Will Warmer Weather Slow the Coronavirus Outbreak? Probably. Here’s Why

Adobe Stock

The one factor that seems to slow outbreaks of the flu every season is warmer weather, come May, cases of influenza drop off.

Less fear, more solutions

Thanks to an ever-growing media and social media onslaught, we live in fear-based world. Fear over the coronavirus is growing to epic proportions.

As spring emerges, it brings an onslaught of weeds and people worried about whether it is safe use a weed killer. Attorneys, playing on the fear of cancer, bombard television viewers with advertisements promising a Roundup up cash settlement.

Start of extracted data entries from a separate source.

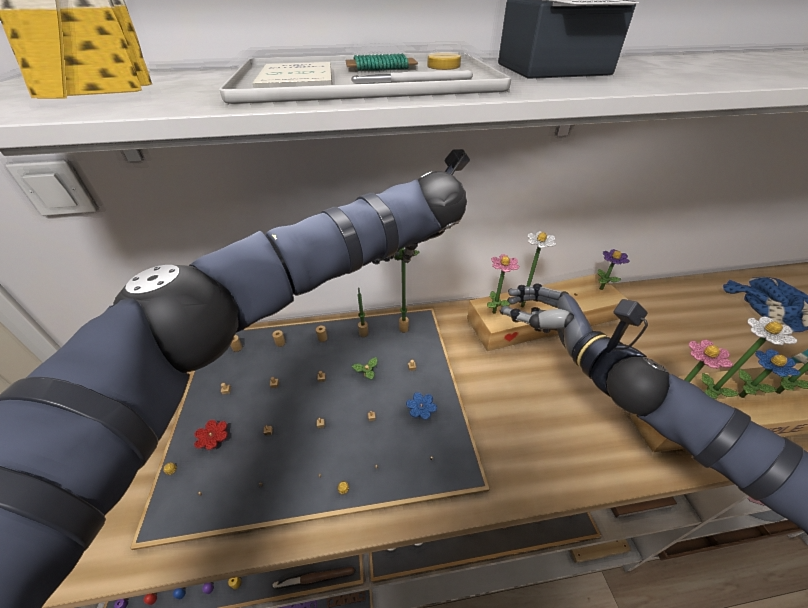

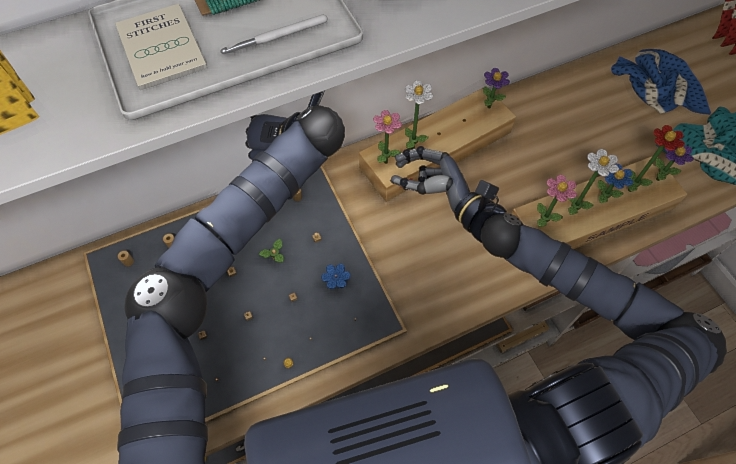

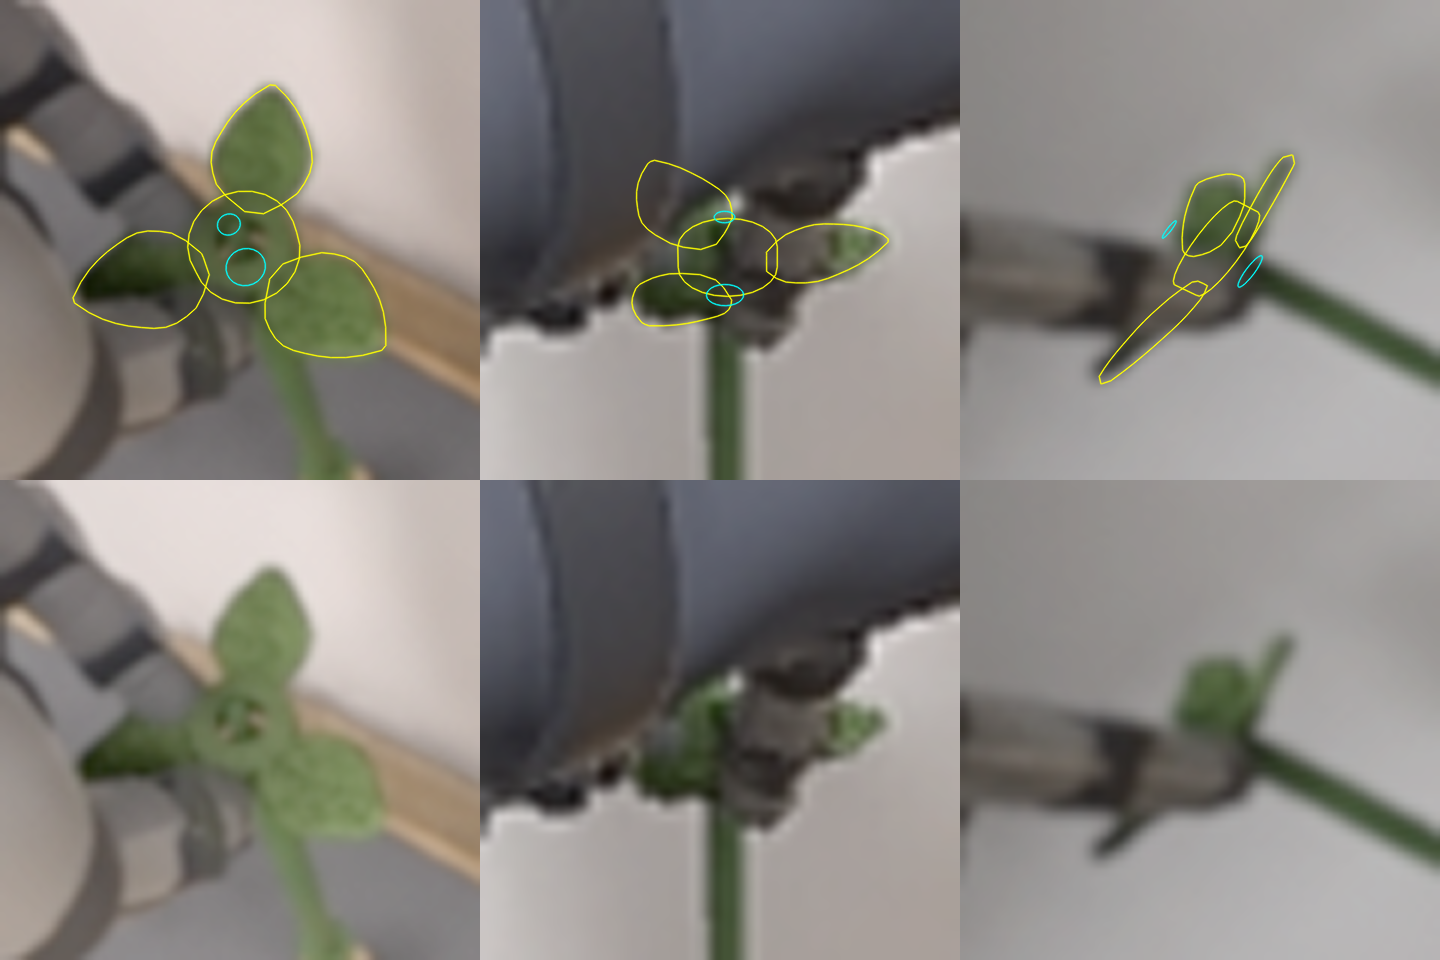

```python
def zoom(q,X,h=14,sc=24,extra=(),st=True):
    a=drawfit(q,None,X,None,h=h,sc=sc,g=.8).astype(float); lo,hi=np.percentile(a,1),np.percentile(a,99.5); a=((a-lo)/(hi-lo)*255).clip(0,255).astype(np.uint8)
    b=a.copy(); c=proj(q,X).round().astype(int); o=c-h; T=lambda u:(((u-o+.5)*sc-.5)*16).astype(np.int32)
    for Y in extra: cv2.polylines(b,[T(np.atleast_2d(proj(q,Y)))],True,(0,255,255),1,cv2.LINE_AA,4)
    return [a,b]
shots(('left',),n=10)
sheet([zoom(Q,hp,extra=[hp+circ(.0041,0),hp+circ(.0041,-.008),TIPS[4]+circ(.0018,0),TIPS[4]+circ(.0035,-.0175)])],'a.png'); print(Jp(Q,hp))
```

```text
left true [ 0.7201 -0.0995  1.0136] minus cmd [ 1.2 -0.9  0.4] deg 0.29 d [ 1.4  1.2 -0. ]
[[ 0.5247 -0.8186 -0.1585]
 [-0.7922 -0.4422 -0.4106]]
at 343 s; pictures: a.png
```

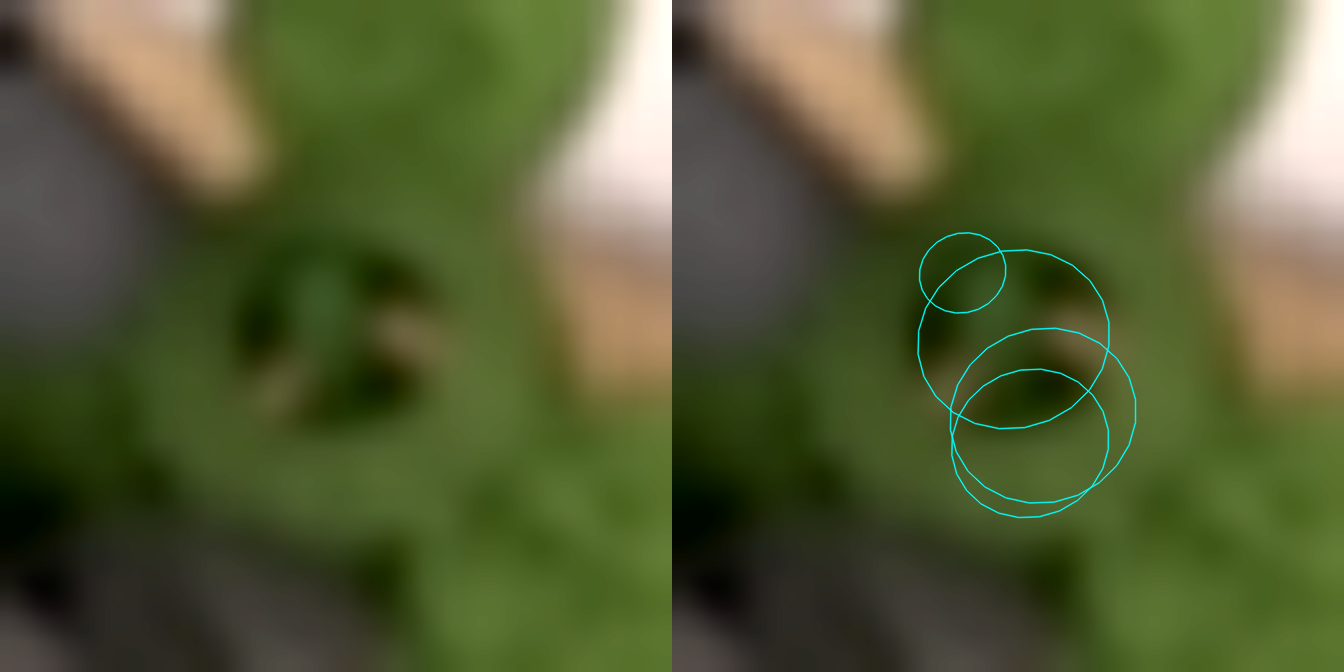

Similarly, news outlets desperate for eyeballs to fill their financial coffers, labor furiously for just the right fear-based headline to capture readers. Many physicians, rightly so, are saying this hysteria is overblown.

They remind all of us that the seasonal flu is much more deadly in terms of total numbers every year.

At the same time, doctors are pointing to numerous reasons we can release our fears and be hopeful this pandemic will soon die down.

Farr’s Law of Epidemics

First formulated in 1840, Farr’s Law of Epidemics states that they tend to rise and fall in a roughly symmetrical pattern or bell-shaped curve.

Precisely as the Farr’s Law of Epidemics states – AIDS, SARS, Ebola — all followed that pattern. So does the seasonal flu each year.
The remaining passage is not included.